The text, however, is merely so-so, and requires a suspension of disbelief that not every reader will be willing to make -- that Houdini's wife would give a child she'd never met, who had no relationship with her husband, his box of secrets, and that the child would so easily drop his dreams. But it's a pleasant enough story, and the boy's obsession is both amusing and will be recognizable to young readers. And it may even encourage kids to learn more about Houdini.

From the Book:
Houdini was a magician. He could pull rabbits from hats, make elephants disappear, and do a thousand card tricks. Locks would fall open at his fingertips, and he could escape from ropes and chains and cabinets and coffins. Police from around the world couldn't keep him in their jails, and the oceans and the seas couldn't drown him. Bolt Houdini into a metal box and throw him in the water; he will escape. Lock him up in a jail, handcuffed and helpless, in any city in the world -- Moscow, New York, Vienna, Paris, or Providence; Houdini will escape.

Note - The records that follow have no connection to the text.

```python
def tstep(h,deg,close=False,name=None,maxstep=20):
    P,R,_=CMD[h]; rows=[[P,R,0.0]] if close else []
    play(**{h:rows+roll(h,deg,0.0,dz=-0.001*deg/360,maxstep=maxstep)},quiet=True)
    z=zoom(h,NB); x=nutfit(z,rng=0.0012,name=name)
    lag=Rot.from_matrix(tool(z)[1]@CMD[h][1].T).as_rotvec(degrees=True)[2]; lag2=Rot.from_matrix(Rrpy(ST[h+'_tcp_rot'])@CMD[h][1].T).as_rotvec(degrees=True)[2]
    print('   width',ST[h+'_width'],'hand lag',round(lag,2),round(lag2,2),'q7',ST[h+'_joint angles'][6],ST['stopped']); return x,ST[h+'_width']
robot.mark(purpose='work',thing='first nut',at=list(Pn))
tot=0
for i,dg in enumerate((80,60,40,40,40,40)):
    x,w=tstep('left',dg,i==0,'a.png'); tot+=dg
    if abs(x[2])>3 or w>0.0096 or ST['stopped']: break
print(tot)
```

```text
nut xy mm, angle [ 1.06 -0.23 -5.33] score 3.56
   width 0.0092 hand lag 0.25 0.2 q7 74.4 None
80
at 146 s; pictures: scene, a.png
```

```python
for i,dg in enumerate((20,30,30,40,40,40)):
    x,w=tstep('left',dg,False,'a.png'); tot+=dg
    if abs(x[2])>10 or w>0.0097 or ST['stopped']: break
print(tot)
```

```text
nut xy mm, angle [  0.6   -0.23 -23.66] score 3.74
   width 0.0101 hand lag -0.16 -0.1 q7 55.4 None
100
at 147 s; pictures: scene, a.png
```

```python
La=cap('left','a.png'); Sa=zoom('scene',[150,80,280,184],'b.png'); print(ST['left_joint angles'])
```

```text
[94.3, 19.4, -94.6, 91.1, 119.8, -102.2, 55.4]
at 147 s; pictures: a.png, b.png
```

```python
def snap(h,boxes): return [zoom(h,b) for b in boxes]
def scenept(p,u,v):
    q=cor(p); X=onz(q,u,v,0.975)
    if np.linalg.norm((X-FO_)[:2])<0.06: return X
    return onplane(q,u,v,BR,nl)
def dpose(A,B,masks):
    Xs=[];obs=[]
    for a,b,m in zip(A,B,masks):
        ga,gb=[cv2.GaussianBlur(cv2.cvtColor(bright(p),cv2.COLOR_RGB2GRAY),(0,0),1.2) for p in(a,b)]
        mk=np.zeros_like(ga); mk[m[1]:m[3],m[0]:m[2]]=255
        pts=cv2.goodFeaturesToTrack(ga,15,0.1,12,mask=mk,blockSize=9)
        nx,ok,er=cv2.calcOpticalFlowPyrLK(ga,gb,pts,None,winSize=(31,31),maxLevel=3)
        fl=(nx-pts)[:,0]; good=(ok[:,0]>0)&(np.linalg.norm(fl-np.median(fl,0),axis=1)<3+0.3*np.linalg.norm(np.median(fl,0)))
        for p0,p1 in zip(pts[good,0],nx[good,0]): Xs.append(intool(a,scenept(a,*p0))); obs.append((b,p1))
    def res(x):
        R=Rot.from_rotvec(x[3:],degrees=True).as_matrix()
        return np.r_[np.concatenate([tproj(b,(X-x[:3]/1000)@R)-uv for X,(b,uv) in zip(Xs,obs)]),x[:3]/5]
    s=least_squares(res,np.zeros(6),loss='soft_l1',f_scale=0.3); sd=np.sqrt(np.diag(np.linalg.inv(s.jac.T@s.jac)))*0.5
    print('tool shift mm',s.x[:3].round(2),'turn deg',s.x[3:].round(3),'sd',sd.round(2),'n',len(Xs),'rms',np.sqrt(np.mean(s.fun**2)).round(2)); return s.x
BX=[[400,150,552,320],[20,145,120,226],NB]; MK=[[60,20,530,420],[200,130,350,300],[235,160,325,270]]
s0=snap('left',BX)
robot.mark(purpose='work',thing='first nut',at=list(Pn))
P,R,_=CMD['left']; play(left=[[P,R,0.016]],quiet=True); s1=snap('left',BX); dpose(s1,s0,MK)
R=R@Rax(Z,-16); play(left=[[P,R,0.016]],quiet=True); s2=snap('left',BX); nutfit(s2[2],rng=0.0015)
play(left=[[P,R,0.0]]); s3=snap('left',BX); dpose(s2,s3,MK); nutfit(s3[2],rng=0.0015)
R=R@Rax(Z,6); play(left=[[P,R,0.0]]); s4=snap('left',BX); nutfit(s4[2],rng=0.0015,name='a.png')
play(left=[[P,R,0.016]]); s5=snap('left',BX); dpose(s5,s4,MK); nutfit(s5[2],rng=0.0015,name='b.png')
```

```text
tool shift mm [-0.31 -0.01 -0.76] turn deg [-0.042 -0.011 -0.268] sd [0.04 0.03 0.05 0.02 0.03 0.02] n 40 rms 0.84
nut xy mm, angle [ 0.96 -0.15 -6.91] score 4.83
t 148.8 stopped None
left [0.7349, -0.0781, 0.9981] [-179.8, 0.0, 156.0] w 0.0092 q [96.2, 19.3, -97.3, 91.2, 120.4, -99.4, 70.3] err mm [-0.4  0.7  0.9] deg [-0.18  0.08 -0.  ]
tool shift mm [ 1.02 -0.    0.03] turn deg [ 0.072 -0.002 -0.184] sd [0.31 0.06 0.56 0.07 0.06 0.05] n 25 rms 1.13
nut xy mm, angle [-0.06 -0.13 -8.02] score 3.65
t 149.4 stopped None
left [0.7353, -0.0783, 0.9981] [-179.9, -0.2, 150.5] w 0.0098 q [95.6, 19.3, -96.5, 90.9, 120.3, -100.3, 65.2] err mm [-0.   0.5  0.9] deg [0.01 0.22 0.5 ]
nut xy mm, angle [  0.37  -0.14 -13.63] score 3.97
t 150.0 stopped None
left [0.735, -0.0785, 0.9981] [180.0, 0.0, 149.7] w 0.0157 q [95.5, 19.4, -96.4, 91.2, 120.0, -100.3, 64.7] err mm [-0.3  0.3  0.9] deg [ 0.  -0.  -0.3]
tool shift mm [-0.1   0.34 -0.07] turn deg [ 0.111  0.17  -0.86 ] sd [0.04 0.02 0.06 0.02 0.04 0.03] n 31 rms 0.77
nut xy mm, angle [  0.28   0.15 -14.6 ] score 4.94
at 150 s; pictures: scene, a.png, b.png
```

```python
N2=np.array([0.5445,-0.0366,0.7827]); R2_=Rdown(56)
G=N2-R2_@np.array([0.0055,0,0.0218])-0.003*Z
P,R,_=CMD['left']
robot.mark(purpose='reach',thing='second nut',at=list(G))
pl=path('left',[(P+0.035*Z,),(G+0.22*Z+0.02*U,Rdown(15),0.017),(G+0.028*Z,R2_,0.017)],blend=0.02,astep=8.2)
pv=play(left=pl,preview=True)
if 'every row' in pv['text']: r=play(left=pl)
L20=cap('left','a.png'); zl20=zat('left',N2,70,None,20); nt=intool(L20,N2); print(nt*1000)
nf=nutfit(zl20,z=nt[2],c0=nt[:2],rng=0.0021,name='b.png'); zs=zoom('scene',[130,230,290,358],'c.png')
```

Everyone was wonderstruck by Houdini, but children were especially delighted. Children want to be able to escape their rooms when they are sent there for being bad. They want to make their dinners disappear and their parents vanish. They want to pull candy from their pockets without putting any in, turn their sisters into puppies and their brothers into frogs (although some children want to turn their puppies and frogs into sisters and brothers). Children liked Houdini because he could do the unexplainable things that they wanted to do. Houdini was a magician. Magicians can do anything.